High contamination of animal fed by AF significantly results in the contamination of milk and dairy products. Additionally, the occurrence of AFM1 has been reported in both human milk and commercial infant formula. The occurrence of AFM1 in milk and milk products is high especially in Asia while Europe remains relatively at low risk due to high regulatory standards. Available evidence shows a seasonal variation in the occurrence of AFM1 with winter having the highest number of contaminations due to poor storage conditions of feeds. Therefore, it is necessary to ensure constant monitoring of animal feeds especially during the winter season to control these toxins. Although some studies in the human population associate AFM1 consumption with health risks like hepatitis B and certain cancers, evidence or studies are sparse.

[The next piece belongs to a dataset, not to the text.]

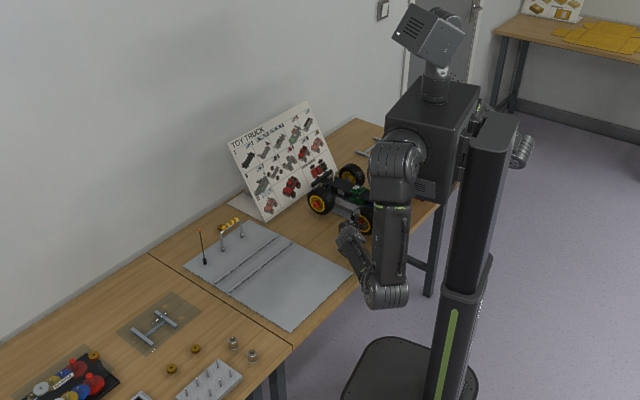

Also, all studies were observational hence could not effectively establish a causal link. Enzyme-linked immunosorbent assay is the most common technique of AFM1 detection, however, the use of HPLC with FLD is proven to be the most effective and currently becoming popular among other techniques. Evidence of stability of AFM1 to heat is inconsistent, with some studies indicating a significant reduction while others indicate no effect. Furthermore, AFM1 has been demonstrated to have carcinogenic properties. There are various techniques for treating AFM1, but the use of yeast and LAB remain the two most common. The combination of the two is very effective in decreasing up to 100% of AFM1 in milk and dairy products. In summary, good harvesting and post-harvest practices should be adopted in addition to strict regulatory standards to avoid or decrease the contamination of milk and its products for safe human consumption.

Acknowledgements

The authors express their gratitude to the Department of Food Science and Agricultural Chemistry, McGill University, Montreal, Canada.

Conflicts of Interest

The authors declare no conflicts of interest regarding the publication of this paper.